In 1181, a conflict arose between Philip and Count Philip I of Flanders over the Vermandois, which King Philip claimed as his wife's dowry. The Count of Flanders invaded France, ravaging the whole district between the Somme and the Oise before penetrating as far as Dammartin. Notified of Philip's approach with 2,000 knights, he headed back to Flanders. Philip chased him, and the two armies confronted each other near Amiens.

By this stage, Philip had managed to counter the ambitions of the count by breaking his alliances with Duke Henry I of Brabant and the Archbishop of Cologne, Philipp von Heinsberg. This, together with an uncertain outcome were he to engage the French in battle, forced the Count to conclude a peace. In July 1185, the Treaty of Boves left the disputed territory partitioned, with Amiénois, Artois, and numerous other places passing to the king, and the remainder, with the county of Vermandois proper, left provisionally to the Count of Flanders. It was during this time that Philip II was nicknamed "Augustus" by the monk Rigord for augmenting French lands.

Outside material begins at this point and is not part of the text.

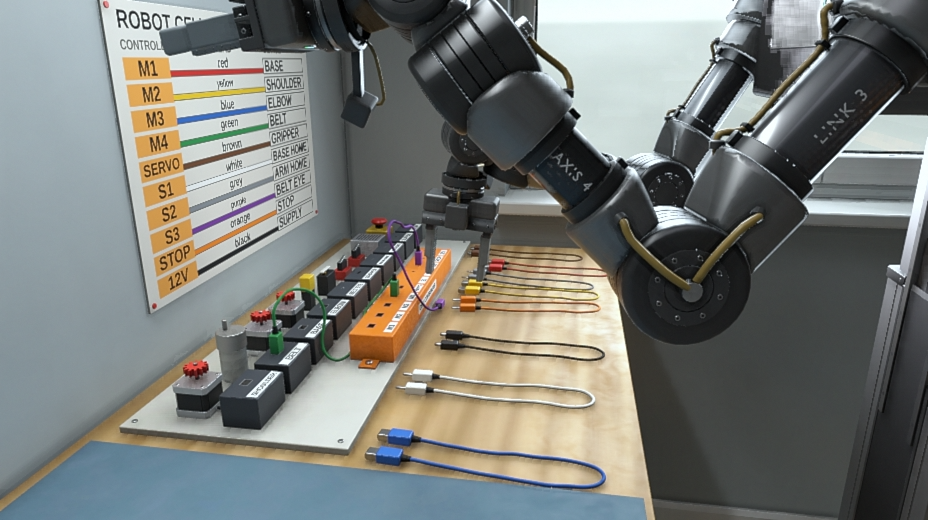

Meanwhile, in 1184, Stephen I, Count of Sancerre, and his Brabançon mercenaries ravaged the Orléanais. Philip defeated him with the aid of the Confrères de la Paix.

=== War with Henry II ===
A disagreement arose between Philip and King Henry II of England, who was also Count of Anjou and Duke of Normandy and Aquitaine in France. The death of Henry's eldest son, Henry the Young King, in June 1183, began a dispute over the dowry of Philip's widowed sister Margaret. Philip insisted that the dowry should be returned to France as the marriage did not produce any children, per the betrothal agreement. The two kings held conferences at the foot of an elm tree near Gisors, which was so positioned that it would overshadow each monarch's territory, but to no avail. Philip pushed the case further when King Béla III of Hungary asked for the widow's hand in marriage, and thus her dowry had to be returned, to which Henry finally agreed.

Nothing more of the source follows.